The Internet has given vent to people who spew forth harsh, hate-filled language. But it has also provided a forum for serious discussion of the causes and effects of weaponic words.
On Facebook, for instance, you can find the issue debated on a page titled: "What is your take on the word 'faggot'?"
Justin Braton, 21, a student and pizza maker in Moorhead, Minn., writes, "Personally, if someone called me a fag, it wouldn't have much of an effect on me. I just haven't been put in any situation where that word inspires such fear and disgust. However, that isn't to say it's OK. Obviously it's a word meant to hurt a minority, to which I... gayly belong."
Another Facebook habitue observes: "I consider it a strong insult if someone actually calls me a 'fag' or 'faggot.' And then if someone merely uses the word in my presence whether they know I am gay or not, I still consider it insulting."
'Context Is All Important'
Randall Kennedy, a professor at Harvard University's law school and author of Nigger: The Strange Career of a Troublesome Word, has given a lot of thought to hate language. "Faggot can be used as viciously or facetiously or ironically or tenderly as nigger," says Kennedy. "Obviously they have different histories. But they are each verbal symbols and can be deployed or revalued or reinterpreted like any other symbol including the Confederate flag or the swastika."
He adds, "In a bow to history, I will say that using any of these symbols is presumptively bad. But only presumptively. They can all be put to other uses. Context is all important."

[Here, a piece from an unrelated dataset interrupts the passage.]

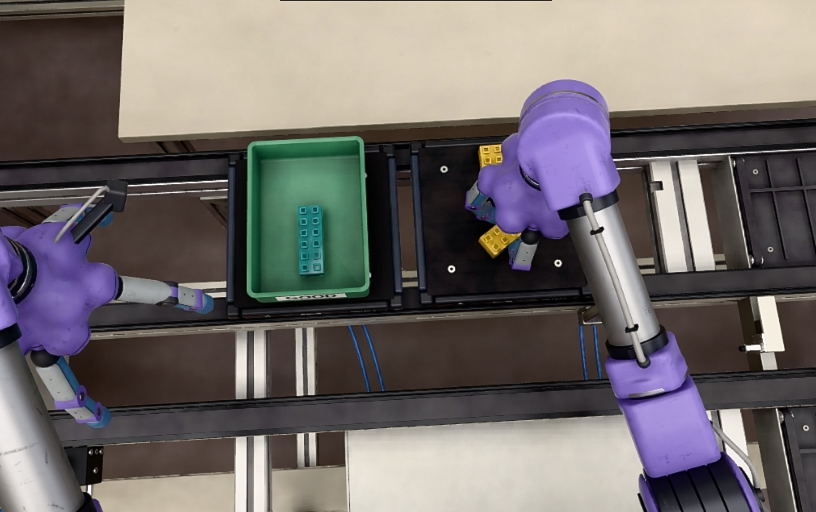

Part of the context, of course, is where we are as a society. Jesse Sheidlower, editor at large of the Oxford English Dictionary, told USA Today in 2007 that "we are in a place where the words traditionally considered the most obscene — sexual and scatological words — are viewed as less and less offensive, while words that are ethnic and religious slurs have increased in offensiveness."

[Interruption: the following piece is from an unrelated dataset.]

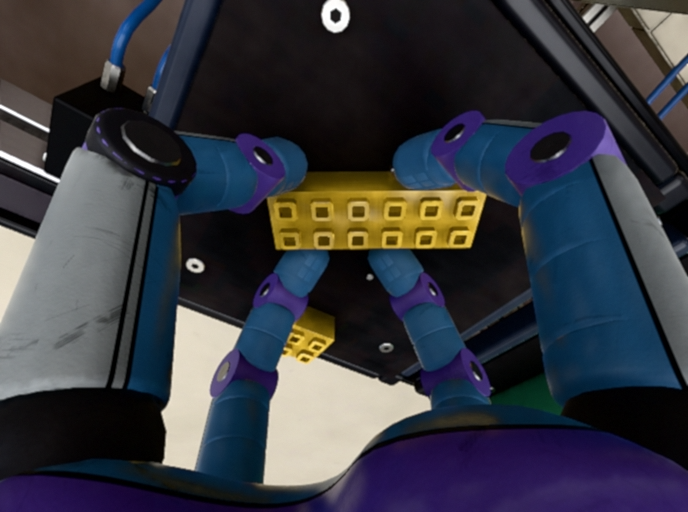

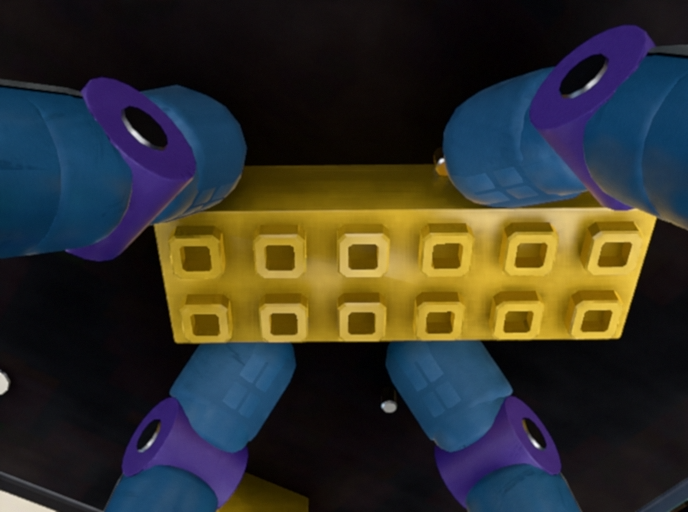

The more the culture cares what blacks, Hispanics or gays think, Sheidlower said, "the more attuned we are to slurs against them."
Men belittling men — on a basketball court, in a bar, at a business meeting — is an ancient practice. "Even enlightened men," says Stuever, "men with many gay friends, men with functional relationships with wives and girlfriends — will demasculinize one another in casual conversation."

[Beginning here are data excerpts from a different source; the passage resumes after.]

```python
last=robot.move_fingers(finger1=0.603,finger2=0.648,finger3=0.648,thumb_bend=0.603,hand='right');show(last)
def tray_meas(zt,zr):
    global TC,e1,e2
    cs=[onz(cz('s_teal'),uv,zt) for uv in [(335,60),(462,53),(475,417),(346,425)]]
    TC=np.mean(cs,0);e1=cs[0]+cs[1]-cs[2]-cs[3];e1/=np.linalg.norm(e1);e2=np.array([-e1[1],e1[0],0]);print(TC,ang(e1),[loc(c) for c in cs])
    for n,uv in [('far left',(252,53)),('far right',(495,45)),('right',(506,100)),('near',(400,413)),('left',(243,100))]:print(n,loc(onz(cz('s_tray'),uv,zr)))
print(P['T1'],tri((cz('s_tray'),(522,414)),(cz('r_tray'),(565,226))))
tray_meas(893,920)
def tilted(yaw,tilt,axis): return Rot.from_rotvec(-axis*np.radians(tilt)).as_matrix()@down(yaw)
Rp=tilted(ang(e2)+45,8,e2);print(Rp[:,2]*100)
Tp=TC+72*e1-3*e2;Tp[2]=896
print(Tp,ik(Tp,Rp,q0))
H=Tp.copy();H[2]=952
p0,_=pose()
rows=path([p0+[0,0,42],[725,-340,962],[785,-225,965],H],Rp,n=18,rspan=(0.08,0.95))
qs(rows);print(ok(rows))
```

That challenge to manliness is at the heart of the recent NBA incidents. And whether the origin of the Fa-word-meaning today comes from the burning of heretics or the belittling of women (see Origins Of The Fa-Word), there is no positive way to look at it.
In our most popular culture, Stuever says, "nothing is currently more funny to male and female audiences than the subtle anti-gay joke, in which masculinity is threatened by inferences or direct examples of homosexuality. You see it everywhere – Saturday Night Live, sitcoms, movies like The Hangover."
Stuever says that when he was in college and just coming out, there was a sense that gays and lesbians could neutralize slurs "with irony and rebellious embrace. I think those of us in Generation X still like this approach."
But, he adds, in this age of anti-bullying, there is renewed effort to get kids to stop using all kinds of slurs. He alludes to a campaign against the word "retarded," made visible by public service announcements featuring Jane Lynch of Glee. He also points to a recent full-page advertisement in The New York Times urging people to stop saying "gay" to dub something undesirable or repugnant, as in "That's so gay."
In fact, Stuever suggests, this might be the next anti-slur frontier: the scrubbing away in popular parlance of the word "gay." Or, as he perhaps presciently refers to it, "the G-word."